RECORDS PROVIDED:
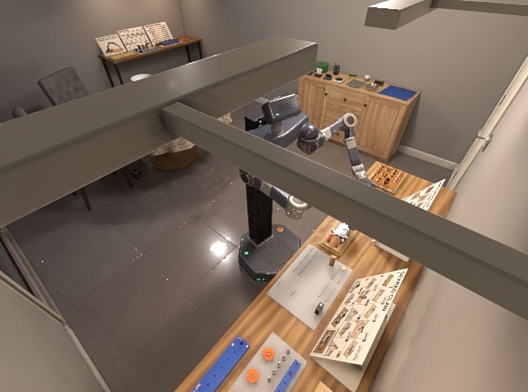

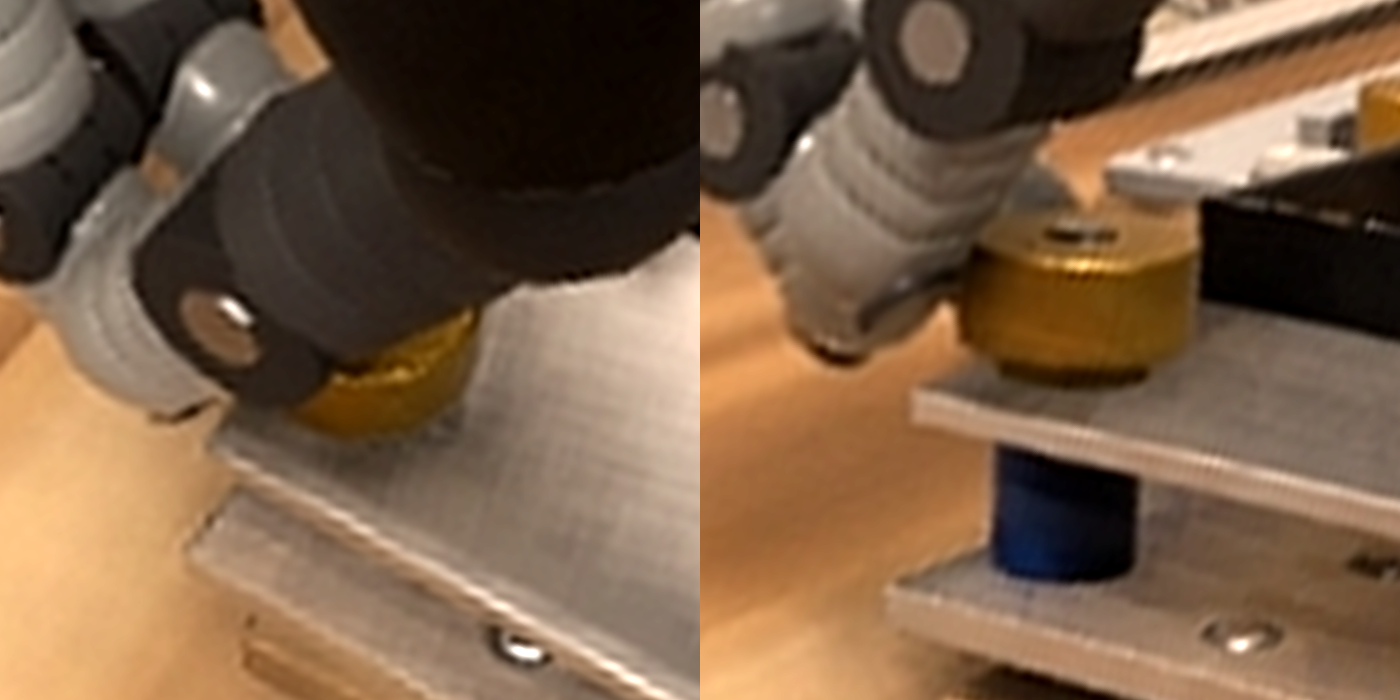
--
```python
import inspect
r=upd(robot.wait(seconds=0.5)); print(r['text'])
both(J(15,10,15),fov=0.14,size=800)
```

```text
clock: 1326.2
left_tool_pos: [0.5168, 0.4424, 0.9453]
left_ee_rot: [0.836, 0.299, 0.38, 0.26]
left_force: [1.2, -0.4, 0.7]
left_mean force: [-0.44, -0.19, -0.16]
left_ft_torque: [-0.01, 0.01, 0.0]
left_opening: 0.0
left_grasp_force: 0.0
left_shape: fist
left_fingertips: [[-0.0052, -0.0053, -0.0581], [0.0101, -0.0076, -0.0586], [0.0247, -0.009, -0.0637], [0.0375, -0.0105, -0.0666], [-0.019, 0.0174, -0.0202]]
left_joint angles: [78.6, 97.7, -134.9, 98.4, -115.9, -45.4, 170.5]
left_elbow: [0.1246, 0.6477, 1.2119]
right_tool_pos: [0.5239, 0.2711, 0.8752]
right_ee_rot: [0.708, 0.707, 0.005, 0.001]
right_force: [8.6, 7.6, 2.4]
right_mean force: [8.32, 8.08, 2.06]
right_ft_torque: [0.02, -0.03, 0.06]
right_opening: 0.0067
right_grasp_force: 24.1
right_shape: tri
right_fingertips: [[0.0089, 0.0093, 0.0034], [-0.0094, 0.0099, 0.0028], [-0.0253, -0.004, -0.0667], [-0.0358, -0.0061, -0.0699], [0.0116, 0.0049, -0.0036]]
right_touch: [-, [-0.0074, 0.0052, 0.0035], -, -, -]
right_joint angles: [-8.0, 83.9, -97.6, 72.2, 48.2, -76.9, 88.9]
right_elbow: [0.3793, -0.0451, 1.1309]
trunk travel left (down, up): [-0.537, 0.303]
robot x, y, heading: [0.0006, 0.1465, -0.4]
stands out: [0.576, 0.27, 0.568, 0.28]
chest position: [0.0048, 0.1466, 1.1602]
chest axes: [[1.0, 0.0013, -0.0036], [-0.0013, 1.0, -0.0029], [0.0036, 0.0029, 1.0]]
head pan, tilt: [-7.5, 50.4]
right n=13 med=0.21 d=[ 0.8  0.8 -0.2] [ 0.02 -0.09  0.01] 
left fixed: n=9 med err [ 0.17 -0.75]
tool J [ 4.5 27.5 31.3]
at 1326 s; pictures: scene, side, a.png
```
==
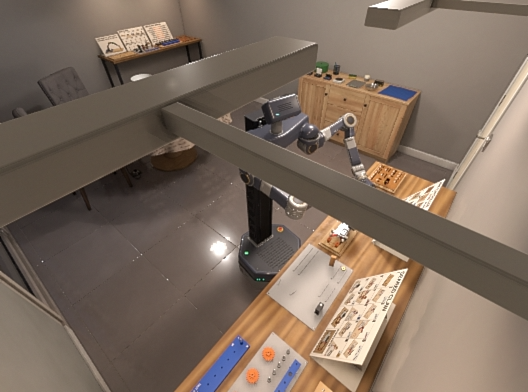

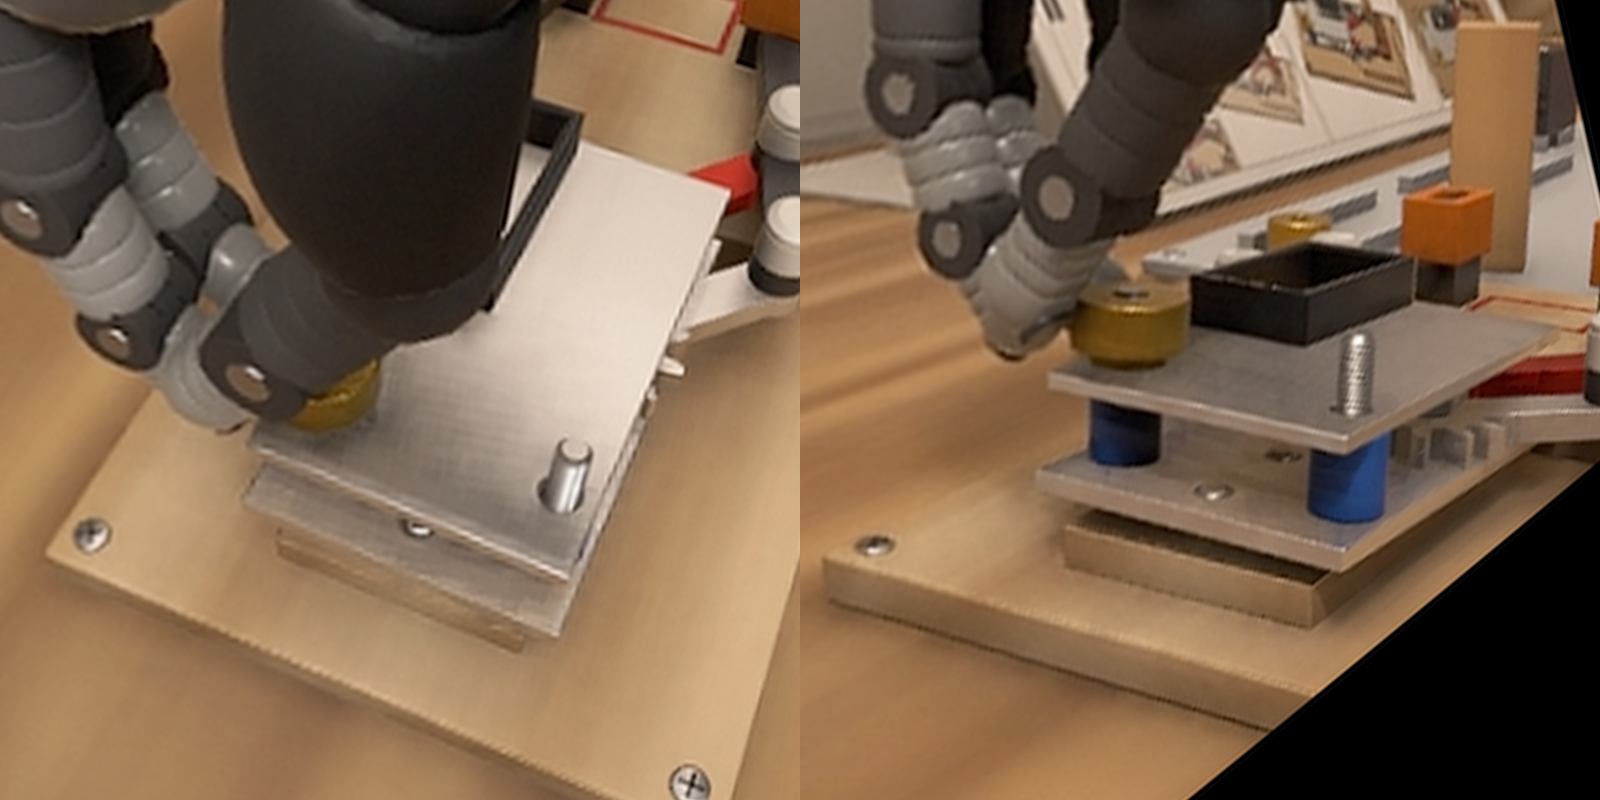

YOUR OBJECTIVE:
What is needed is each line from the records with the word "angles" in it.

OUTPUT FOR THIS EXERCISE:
left_joint angles: [78.6, 97.7, -134.9, 98.4, -115.9, -45.4, 170.5]
right_joint angles: [-8.0, 83.9, -97.6, 72.2, 48.2, -76.9, 88.9]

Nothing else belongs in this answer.